• Интервью

«Свобода — это возможность меняться»: фронтмен «Альянса» о позднесоветских реалиях, величии музыки 80-х и новом альбоме

Группа «Альянс» в этом году отмечает свое 40-летие — за этот период коллектив бросало от новой романтики к этнической музыке и обратно. Несмотря на это, культовый коллектив не собирается останавливаться и готовится выпустить в этом году очередной альбом — в том числе о нем мы и пообщались с фронтменом «Альянса» Игорем Журавлевым.

Помимо этого, музыкант поделился воспоминаниями о неожиданной встрече с сотрудниками КГБ в день рождения Гитлера и работе на советской стройке, а также раскрыл, чем всех так привлекает музыка 80-х и надоела ли ему песня «На заре».

В начале 80-х вы попали в печально известный черный список запрещенных групп в СССР. Как часто вы вообще тогда сталкивались с КГБ? 

Со спецслужбами мы столкнулись всего один раз в андроповское время — это случилось 20 апреля 1983 года, в день рождения Адольфа Гитлера. Мы с Андреем после гастролей решили встретиться на Пушкинской площади. У нас была такая традиция: зайти в Елисеевский, взять бутылочку и отправиться в какой-нибудь переулочек, на лавочку — посидеть, помечтать. Мы не знали, что это был день рождения Гитлера. Нас просто свинтили на Пушкинской молодые люди с комсомольскими значками и в характерной одежде. 

Мы прошли дворами в какой-то подвал с огромным портретом Дзержинского. Нас развели по разным комнатам и стали расспрашивать, кто мы такие. У меня тогда были длинные волосы, а у Андрея — модненькая причесочка с челочкой. Позднее выяснилось, что в этот день намечалось какое-то противостояние между хиппи и неофашиками. В результате этим юным “оперативникам” дали задание всех более-менее похожих на ту или иную группировку брать. 

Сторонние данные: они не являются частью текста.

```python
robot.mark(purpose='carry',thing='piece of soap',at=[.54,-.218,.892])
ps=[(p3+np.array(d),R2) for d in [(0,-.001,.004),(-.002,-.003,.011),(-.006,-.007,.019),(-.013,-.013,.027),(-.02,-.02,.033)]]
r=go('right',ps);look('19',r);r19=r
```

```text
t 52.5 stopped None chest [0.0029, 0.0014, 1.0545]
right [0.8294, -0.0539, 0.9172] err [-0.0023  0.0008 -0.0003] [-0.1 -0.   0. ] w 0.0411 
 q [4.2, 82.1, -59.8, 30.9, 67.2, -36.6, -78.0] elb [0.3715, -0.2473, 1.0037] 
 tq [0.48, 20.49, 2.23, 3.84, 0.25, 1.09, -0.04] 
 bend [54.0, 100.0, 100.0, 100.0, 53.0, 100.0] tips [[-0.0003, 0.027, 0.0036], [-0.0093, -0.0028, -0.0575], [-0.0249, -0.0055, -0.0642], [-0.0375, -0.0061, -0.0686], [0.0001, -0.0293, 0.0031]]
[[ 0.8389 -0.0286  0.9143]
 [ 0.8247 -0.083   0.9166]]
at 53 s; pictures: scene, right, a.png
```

У меня проверили руки и ноги — нет ли следов уколов. Меня спасло, что у меня в сумочке были фотографии с фестиваля в Долгопрудном. Пришел взрослый дядька и сказал: “Ну, вы чего, кого вы взяли?”. Посмотрели фотографии, где я на сцене с длинными волосами. Я говорю: “Я просто музыкант, у меня длинные волосы, вы не понимаете, что ли?”. В общем, нас отпустили. Это единственный случай, когда мы столкнулись с силовиками. Но все было очень культурно и вежливо. 

Надо понимать, что сделать концерты тогда было невозможно. Частное предпринимательство было запрещено в Советском Союзе. Если ты хотел концерт, то нужно было действовать через филармонию, Москонцерт, Росконцерт. Мы не могли просто взять и выступить, где мы хотим — это было запрещено по закону и все сталкивались с этим, отсюда все эти подпольные концерты, кухонные разговоры и диссидентство.

Из-за запрета концертной деятельности «Альянс» как раз временно и прекратил своё существование в 1984 году? 

Там много причин было — и эта тоже. И тот список, и семейные причины были у Сергея Володина.

Чем вы занимались последующие 2 года до возрождения группы с началом Перестройки?

Почти год я проработал геодезистом на стройке в Москве на Хлебозаводском проезде (строительное управление 242). Построили мы один дом, второй, потом я волею случая повстречал в автобусе приятеля Диму Головицкого, с которым мы дружили еще со школы. Он сказал: “Я ухожу из кабака, не хочешь на мое место?”. Господин Случай так распорядился — я попал в ресторан, сначала в “Охотничий” на Ботаническом саду, а потом в “Белград” на Смоленке. Ушел со стройки, потому что там было бесперспективно — зарплата маленькая, а работать надо от звонка до звонка. Вообще, на стройке советских времен царила довольно унылая атмосфера — сейчас там гораздо веселее.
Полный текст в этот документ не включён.